As Moses’s successor named Joshua found out when he was by the city Jericho and encountered the commander of the army of the Lord—Who some think was the pre-incarnate Christ, and others think was the Archangel Michael—the question is not whether the Lord is for us or for our enemies but the question is whether we are with the Lord (Joshua 5:13-15; confer Brighton, ad loc Revelation 12:7, p.322). With the Lord, we have victory and ultimately peace in the cosmic war between good and evil, as we wrestle not against flesh and blood, but against the rulers, against the authorities, against the cosmic powers over this present darkness, against the spiritual forces of evil in the heavenly places (Ephesians 6:12). We may think that we are outnumbered, but those who are with us are more than those who are with them (2 Kings 6:16). The gates of hell do not prevail against the Church, but the Church prevails against the forces of hell (Matthew 16:18). The Lord knows how to rescue the godly from trials (2 Peter 2:4-10), and He can and will deliver us in His way and in His time. Ultimately, the Lord Himself will descend from heaven with a cry of command, with the voice of an archangel—whether Michael, Gabriel, Raphael, or Uriel (confer Reed, 566)—and with the sound of the trumpet of God. And, the dead will rise, and those in Christ, living and resurrected, will meet and always be with the Lord (1 Thessalonians 4:16‑17).

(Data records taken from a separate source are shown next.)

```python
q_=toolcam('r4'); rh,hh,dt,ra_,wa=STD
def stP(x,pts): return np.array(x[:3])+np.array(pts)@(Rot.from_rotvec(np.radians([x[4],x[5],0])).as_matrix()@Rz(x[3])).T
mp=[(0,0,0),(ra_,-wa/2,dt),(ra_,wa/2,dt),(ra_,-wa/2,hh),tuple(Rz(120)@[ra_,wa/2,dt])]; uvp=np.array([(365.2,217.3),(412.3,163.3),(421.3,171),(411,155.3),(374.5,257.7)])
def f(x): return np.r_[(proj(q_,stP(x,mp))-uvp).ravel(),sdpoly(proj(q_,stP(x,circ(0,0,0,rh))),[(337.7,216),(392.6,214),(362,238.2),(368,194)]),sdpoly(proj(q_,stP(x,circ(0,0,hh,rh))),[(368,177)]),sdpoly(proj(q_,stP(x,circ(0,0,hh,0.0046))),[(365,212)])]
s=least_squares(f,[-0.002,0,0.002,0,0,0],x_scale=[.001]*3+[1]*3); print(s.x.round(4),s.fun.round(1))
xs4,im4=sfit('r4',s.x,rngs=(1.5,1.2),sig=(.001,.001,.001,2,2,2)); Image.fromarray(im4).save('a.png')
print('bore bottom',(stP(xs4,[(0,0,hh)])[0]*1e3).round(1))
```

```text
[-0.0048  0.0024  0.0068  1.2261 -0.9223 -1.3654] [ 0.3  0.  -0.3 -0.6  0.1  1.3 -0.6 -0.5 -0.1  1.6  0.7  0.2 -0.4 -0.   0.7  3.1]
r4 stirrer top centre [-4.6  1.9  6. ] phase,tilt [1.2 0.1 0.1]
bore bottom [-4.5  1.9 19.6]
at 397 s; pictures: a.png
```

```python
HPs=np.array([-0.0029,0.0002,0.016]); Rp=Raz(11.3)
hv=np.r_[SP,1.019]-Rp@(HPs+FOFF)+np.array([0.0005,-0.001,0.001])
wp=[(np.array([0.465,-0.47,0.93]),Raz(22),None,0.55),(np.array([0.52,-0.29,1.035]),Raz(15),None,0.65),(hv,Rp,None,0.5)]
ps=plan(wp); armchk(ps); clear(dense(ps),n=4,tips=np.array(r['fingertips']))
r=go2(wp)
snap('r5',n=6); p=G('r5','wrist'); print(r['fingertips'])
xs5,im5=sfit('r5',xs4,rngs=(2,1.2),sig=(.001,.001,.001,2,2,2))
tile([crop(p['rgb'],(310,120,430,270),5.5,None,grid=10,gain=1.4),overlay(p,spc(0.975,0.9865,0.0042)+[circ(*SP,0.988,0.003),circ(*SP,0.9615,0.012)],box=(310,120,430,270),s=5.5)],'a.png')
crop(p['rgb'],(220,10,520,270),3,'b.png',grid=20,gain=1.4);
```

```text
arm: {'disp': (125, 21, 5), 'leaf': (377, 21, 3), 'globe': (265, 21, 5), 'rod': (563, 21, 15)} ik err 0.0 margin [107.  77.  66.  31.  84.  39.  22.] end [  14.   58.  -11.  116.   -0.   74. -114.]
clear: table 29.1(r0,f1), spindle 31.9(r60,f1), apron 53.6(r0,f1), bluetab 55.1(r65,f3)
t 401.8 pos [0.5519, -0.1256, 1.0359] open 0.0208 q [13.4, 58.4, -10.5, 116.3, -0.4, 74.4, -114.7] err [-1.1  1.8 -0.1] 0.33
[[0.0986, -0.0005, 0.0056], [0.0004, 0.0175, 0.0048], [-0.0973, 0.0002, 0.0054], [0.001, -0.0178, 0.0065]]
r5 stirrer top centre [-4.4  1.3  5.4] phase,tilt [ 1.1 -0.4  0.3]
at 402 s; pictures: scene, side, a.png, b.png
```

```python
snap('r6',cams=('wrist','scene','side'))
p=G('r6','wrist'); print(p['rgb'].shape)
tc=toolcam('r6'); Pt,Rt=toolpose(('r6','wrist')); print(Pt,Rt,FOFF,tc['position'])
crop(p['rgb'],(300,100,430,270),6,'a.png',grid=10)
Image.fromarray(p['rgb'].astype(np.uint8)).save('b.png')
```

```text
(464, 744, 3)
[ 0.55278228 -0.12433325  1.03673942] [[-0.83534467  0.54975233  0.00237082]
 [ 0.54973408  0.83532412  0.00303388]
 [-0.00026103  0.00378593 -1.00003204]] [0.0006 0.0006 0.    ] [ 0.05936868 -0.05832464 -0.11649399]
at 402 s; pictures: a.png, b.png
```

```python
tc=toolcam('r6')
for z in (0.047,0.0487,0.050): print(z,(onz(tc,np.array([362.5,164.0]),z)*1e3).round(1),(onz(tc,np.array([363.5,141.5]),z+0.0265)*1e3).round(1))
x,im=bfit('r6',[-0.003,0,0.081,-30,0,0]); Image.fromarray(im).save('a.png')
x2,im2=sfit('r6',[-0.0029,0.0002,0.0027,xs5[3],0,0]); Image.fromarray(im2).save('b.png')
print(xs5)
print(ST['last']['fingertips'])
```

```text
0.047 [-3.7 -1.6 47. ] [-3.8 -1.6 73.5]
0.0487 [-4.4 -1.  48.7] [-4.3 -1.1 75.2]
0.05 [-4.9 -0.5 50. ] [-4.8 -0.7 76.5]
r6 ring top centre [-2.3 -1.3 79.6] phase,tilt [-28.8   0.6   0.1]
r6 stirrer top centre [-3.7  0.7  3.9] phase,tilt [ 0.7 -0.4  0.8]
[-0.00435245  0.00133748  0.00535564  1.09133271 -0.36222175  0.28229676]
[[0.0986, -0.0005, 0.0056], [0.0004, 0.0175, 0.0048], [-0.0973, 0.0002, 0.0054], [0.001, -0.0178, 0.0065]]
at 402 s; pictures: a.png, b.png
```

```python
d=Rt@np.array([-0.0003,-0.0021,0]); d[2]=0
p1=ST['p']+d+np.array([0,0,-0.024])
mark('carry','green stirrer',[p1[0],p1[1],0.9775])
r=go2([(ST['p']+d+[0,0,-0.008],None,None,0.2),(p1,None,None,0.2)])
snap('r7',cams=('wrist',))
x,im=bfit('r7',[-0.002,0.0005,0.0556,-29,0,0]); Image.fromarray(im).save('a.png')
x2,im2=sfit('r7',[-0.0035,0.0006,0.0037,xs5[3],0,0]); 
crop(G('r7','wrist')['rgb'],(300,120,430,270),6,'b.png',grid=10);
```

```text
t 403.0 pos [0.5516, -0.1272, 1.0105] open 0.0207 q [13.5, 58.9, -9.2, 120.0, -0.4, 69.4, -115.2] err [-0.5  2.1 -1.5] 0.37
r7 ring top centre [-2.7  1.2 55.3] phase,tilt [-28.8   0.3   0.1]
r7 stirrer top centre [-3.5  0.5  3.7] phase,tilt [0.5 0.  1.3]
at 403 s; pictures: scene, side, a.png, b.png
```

That ultimate victory and peace in the cosmic war between good and evil is what matters, not a box office bonanza or record high video-game score. The has established His throne in the heavens, and His kingdom rules over all. The Lord’s angels, the mighty ones who do His Word, obeying the voice of His Word, bless the Lord. All the Lord’s host, His ministers who do His will, bless the Lord. All the Lord’s works, in all places of His dominion, bless the Lord. You and I, now and for eternity, bless the Lord! (Psalm 130:19-22.)

Amen.

The peace of God, which passes all understanding, keep your hearts and minds in Christ Jesus. Amen.